O investimento em imóveis é, historicamente, a modalidade preferida entre os brasileiros, seja os que têm uma carteira robusta e pretende diversificar o portfólio, ou aquele que juntou as economias e busca um investimento seguro, com alta rentabilidade e valorização. Apesar da Selic se manter em patamar elevado e sem previsão de queda a curto ou médio prazo, o baixo risco, a segurança e os retornos constantes mantêm o imóvel como um ativo vantajoso.
Em momentos de instabilidade da economia nacional e global, semelhante ao que estamos enfrentando atualmente, o investimento em imóveis se mostra mais seguro do que outros produtos financeiros, como ações de empresas cíclicas ou small caps, criptomoedas e fundos, que tendem a ter maior volatidade e estão mais suscetíveis às flutuações do mercado. Alocar recursos em imóveis certos e boas localizações funciona como proteção patrimonial, já que são bens tangíveis e costumam manter ou até aumentar seu valor ao longo dos anos, servindo como defesa contra a inflação.
Mesmo nas maiores crises econômicas enfrentadas pelo Brasil, como na hiperinflação da década de 1980 ou durante a pandemia, o imóvel manteve boa performance. Empreendimentos bem localizados e voltados à classe média continuaram sendo estáveis. Afinal, até nos períodos de crises as pessoas precisam de moradia.
O investidor que pretende comprar um imóvel e rentabilizar com uma futura venda tem motivos de sobra para aplicar os recursos no ativo imobiliário. O índice Fipe Zap, que avalia o preço médio da locação residencial em 36 cidades de todo o país, apontou uma valorização de 8,45% no segmento residencial no último ano. Os apartamentos de um dormitório foram os que mais valorizaram, com alta de 9,3% no mesmo período.
A valorização do aluguel é outro ponto que conta a favor de quem tem recursos para investir num imóvel em busca da renda extra com a locação. Segundo a mesma pesquisa, o aluguel residencial acumulou uma valorização de 12,91% nos últimos 12 meses encerrados em março. Alguns bairros de São Paulo tiveram expansão ainda maior, como Jardins (21,4%), Moema (16,3%) e Perdizes (14,1%).
A alta do preço da locação residencial é uma tendência que veio para ficar e acompanha a mudança de comportamento do consumidor. Muita gente aluga agora e para comprar no futuro, ou talvez, nunca compre. A geração mais jovem valoriza liberdade, mobilidade e experiências. Por isso a flexibilidade do aluguel é ótima para quem não quer se “prender” por décadas a um imóvel, permitindo mudança fácil de cidade, bairro ou estilo de vida.
Além da valorização, rentabilidade e mudança de comportamento do consumidor, o momento atual também é propício para quem tem dinheiro para investir na aquisição de um apartamento. Isso porque as movimentações indicam que, muito em breve, haverá uma reposição dos preços dos imóveis em São Paulo para atualizar os custos da construção, a expansão do preço dos terrenos e ajustes de mercado. Quem comprar um imóvel este ano, por exemplo, pode ver o investimento valorizar num curto espaço de tempo.
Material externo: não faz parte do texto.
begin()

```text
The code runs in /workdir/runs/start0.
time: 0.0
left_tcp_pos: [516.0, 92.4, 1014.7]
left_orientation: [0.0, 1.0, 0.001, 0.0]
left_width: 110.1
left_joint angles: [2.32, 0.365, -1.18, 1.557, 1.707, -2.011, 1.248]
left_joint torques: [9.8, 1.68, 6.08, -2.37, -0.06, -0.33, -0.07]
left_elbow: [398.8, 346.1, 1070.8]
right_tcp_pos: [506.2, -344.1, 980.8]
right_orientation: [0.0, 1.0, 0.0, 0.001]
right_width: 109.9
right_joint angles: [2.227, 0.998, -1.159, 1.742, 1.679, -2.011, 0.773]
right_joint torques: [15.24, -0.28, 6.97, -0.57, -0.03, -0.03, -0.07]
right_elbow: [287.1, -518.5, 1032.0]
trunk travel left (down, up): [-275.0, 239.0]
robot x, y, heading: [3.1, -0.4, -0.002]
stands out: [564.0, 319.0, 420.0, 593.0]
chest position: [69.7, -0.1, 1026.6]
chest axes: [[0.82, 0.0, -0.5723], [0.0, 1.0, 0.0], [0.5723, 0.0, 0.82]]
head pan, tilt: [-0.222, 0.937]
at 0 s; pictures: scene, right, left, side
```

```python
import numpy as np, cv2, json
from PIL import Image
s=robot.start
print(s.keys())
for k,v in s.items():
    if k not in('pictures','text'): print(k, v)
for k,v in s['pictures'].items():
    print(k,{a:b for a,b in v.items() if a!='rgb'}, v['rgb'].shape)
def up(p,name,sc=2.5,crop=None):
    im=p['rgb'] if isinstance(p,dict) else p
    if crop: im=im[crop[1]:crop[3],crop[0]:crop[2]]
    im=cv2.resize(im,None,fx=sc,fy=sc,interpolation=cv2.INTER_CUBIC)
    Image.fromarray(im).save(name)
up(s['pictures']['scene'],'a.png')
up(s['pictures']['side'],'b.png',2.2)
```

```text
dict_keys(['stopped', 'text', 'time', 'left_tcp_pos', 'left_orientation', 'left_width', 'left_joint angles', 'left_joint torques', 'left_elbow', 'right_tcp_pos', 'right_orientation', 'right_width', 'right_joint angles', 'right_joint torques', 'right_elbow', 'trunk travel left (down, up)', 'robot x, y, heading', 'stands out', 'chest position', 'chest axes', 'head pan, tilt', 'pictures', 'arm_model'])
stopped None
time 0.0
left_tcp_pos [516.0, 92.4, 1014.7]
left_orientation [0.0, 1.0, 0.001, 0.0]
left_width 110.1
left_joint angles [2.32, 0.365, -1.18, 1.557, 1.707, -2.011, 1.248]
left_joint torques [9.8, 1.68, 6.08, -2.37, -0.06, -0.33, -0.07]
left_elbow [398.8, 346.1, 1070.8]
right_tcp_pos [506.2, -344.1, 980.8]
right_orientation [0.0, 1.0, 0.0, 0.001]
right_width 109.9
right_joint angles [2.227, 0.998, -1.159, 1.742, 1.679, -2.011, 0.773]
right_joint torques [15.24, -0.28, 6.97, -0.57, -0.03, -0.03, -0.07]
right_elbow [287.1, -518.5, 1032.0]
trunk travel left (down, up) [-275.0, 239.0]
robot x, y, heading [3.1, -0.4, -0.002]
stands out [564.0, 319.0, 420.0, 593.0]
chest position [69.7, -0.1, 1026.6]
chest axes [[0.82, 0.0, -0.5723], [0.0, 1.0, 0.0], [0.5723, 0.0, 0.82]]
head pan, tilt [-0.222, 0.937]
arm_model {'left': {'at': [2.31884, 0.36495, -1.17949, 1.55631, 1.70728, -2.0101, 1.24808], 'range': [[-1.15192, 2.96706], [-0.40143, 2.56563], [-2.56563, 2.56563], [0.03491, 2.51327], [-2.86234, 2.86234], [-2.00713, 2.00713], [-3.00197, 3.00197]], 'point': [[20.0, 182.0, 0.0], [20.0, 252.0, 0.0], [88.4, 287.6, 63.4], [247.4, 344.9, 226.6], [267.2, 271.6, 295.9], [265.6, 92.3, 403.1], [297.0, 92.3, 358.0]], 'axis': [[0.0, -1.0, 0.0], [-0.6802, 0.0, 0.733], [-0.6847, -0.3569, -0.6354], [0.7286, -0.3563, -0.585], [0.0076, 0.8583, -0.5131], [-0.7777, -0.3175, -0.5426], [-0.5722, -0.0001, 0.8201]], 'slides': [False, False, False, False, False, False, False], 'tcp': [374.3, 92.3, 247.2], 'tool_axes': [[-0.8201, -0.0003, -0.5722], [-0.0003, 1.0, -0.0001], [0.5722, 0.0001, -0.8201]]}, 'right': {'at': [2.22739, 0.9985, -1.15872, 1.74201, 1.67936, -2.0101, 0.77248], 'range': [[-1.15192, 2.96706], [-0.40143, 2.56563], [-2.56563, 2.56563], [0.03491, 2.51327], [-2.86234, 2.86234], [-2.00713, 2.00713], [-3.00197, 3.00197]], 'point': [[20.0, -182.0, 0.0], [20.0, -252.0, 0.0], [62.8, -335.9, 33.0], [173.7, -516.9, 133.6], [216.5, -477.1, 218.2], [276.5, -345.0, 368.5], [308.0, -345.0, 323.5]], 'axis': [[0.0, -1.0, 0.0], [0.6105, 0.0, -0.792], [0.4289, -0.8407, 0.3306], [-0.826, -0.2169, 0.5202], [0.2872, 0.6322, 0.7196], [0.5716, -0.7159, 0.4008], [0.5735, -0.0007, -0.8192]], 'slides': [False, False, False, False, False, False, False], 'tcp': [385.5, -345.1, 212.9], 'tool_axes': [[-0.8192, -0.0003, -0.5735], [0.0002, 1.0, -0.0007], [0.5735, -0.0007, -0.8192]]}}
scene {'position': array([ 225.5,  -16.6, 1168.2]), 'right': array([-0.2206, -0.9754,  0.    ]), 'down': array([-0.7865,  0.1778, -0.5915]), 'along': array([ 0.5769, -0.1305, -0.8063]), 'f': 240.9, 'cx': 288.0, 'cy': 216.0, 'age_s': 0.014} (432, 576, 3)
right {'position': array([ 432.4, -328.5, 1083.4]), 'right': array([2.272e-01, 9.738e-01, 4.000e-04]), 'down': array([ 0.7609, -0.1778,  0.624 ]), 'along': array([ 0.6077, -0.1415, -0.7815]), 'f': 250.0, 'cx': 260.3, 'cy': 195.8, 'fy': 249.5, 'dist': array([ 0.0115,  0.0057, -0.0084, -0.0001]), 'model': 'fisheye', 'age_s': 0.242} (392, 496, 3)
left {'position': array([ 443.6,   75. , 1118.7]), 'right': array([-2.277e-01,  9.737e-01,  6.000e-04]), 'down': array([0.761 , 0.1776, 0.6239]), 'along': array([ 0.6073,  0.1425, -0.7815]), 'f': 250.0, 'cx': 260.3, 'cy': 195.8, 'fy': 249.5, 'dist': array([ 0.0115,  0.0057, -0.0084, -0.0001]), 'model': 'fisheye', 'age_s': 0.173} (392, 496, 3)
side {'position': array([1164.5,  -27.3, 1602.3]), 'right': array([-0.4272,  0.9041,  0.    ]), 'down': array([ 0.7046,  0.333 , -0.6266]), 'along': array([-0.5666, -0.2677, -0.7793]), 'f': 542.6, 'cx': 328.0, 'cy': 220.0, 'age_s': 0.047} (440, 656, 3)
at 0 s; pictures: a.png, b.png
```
A alta do preço dos imóveis será ainda maior nos empreendimentos localizados próximos a estações de transporte público, ou das principais vias de deslocamento da cidade. Ninguém mais aguenta perder horas do dia parado no trânsito. Bairros com boa infraestrutura, segurança e comércio variado também tendem a se valorizar mais com o tempo e a ter maior procura para locação. Imóveis que entregam serviços também agregam valor na locação, gerando valor para quem utiliza.
Portanto, quando todos esses fatores se alinham (potencial de valorização, retorno com aluguel, boa localização e preço justo), o investimento imobiliário tende a ser bastante vantajoso no longo prazo. Tudo isso explica os motivos que mantém o imóvel no radar dos investidores.